What a brilliant idea! How in the world one can select the “best” abstracts from several hundreds? Why not say honestly:

“The best friends of the Editor will be invited to submit the corresponding research articles to Molecular Systems Biology”.

"The best friends of the Editor will be invited": precisely not. We took in fact great care to separate the decisions made by ICSB from the editorial decision made by Molecular Systems Biology to ensure independence of both parties.

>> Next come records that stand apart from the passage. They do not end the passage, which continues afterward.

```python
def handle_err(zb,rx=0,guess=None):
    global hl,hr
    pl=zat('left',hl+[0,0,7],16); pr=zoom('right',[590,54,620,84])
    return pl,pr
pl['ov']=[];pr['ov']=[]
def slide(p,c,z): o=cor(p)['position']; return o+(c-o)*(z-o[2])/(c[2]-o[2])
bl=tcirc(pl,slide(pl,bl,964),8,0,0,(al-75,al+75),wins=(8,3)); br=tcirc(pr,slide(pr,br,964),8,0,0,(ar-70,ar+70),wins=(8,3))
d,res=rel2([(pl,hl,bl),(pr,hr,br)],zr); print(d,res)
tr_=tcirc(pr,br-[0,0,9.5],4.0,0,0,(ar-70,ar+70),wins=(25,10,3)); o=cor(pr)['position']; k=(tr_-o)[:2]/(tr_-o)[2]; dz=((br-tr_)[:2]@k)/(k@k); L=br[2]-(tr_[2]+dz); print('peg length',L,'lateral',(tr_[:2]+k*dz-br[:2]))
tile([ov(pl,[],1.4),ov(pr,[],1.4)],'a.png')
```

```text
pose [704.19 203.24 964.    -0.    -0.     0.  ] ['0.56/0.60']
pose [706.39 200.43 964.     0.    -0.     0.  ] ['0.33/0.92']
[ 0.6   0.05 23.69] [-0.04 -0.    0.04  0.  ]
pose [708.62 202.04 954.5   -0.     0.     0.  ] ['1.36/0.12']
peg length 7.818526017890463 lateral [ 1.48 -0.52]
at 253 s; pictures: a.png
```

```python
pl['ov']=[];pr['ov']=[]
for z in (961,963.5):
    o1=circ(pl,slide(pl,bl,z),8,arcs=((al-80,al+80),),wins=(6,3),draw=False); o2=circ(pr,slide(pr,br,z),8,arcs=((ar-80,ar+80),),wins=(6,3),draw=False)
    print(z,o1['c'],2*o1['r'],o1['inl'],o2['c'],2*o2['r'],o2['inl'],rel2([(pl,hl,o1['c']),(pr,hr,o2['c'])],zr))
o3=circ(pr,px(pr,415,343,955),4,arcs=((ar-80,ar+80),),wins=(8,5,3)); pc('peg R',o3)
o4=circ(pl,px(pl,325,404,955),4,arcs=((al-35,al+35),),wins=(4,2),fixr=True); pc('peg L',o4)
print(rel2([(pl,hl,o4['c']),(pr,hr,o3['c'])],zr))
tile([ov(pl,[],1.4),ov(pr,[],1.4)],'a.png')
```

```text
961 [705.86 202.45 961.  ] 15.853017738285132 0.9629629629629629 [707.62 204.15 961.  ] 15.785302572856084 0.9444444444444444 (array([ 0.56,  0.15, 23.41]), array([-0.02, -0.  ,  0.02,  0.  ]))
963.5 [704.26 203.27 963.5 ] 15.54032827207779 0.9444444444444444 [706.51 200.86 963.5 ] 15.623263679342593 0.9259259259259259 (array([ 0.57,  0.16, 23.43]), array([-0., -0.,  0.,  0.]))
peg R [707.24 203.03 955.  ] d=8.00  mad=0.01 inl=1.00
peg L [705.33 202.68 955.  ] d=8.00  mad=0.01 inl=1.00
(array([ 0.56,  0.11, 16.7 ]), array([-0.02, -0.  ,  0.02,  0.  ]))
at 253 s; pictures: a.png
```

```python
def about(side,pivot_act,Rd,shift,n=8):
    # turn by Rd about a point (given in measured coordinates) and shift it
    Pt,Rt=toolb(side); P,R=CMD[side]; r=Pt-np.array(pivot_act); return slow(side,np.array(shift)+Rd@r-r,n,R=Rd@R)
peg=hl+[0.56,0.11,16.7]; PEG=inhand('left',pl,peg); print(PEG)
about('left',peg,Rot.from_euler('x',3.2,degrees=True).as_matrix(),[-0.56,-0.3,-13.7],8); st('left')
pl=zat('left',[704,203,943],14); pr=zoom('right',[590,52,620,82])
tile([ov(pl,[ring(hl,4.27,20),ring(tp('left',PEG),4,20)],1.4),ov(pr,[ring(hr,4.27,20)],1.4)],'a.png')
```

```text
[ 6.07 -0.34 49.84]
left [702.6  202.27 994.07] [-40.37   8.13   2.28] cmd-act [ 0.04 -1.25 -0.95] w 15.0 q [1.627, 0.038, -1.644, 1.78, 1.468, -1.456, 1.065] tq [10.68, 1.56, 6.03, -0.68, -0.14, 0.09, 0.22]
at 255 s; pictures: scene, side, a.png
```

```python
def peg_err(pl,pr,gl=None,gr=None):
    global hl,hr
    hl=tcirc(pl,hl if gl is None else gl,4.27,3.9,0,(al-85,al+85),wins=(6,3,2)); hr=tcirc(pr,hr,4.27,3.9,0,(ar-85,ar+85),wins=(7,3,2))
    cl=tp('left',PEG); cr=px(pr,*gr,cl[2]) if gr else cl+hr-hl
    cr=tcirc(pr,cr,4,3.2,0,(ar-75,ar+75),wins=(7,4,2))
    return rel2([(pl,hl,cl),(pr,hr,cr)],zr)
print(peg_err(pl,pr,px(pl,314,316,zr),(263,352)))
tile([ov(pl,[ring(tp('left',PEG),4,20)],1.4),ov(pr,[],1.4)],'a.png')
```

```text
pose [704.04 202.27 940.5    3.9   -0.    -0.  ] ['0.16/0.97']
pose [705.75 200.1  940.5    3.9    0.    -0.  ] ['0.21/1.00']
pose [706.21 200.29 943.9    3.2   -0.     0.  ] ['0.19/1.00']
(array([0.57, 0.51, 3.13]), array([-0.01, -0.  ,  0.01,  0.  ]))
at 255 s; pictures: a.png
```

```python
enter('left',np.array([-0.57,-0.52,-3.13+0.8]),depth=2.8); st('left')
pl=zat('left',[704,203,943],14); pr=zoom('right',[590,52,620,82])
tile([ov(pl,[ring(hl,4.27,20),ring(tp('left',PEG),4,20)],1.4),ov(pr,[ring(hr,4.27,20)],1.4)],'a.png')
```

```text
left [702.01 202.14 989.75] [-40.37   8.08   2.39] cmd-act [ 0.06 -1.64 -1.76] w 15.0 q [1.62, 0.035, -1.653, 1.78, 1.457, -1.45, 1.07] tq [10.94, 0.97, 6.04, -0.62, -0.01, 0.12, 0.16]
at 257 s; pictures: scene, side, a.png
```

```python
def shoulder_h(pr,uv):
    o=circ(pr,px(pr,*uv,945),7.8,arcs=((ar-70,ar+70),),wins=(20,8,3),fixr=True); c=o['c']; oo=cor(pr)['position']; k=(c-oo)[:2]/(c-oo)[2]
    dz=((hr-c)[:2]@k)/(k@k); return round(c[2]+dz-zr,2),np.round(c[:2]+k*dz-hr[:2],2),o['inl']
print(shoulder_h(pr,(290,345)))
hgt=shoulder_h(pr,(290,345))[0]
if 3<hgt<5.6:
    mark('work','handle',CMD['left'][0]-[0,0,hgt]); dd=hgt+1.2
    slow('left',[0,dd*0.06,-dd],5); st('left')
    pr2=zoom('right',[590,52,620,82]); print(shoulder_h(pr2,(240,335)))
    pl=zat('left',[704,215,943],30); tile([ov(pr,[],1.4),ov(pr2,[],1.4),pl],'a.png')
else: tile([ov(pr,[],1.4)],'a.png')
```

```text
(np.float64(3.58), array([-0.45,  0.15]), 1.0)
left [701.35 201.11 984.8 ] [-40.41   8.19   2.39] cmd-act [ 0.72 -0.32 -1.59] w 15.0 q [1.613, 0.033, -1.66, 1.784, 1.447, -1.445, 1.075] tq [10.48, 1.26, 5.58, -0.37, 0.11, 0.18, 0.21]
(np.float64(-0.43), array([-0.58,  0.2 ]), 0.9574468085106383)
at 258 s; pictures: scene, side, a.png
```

If you have a look at http://www.icsb-2007.org/abst_sub/index.html , you can read in more detail the procedure we will follow: "Extended abstracts submitted by an earlier deadline of July 27, 2007 will be evaluated by a committee consisting of ICSB reviewers. Authors of selected abstracts will be invited to submit full manuscripts for possible publication in Molecular Systems Biology. The full manuscripts will go through the standard review procedure of the journal, but if accepted, the publication fees (USD $3000) will be paid by ICSB 2007. Selections will be announced on August 17, 2007, and authors of selected abstracts will be requested to submit full manuscripts at http://mts-msb.nature.com in the appropriate format ( http://www.nature.com/msb/authors ; "Report" format) by October 1, 2007. Molecular Systems Biology will inform authors of the initial editorial assessment on October 14th. Review results and decisions will be issued by Molecular Systems Biology on or before December 1, 2007. Revised manuscripts will be due from authors in February 2008 and final decisions will be communicated before March 2008."

We also adopted the format of an "Extended Abstract" (500 words, 3 pages, 2 figures) to allow authors to include more information in their summaries and thus enable a more in-depth assessment than with conventional short abstracts.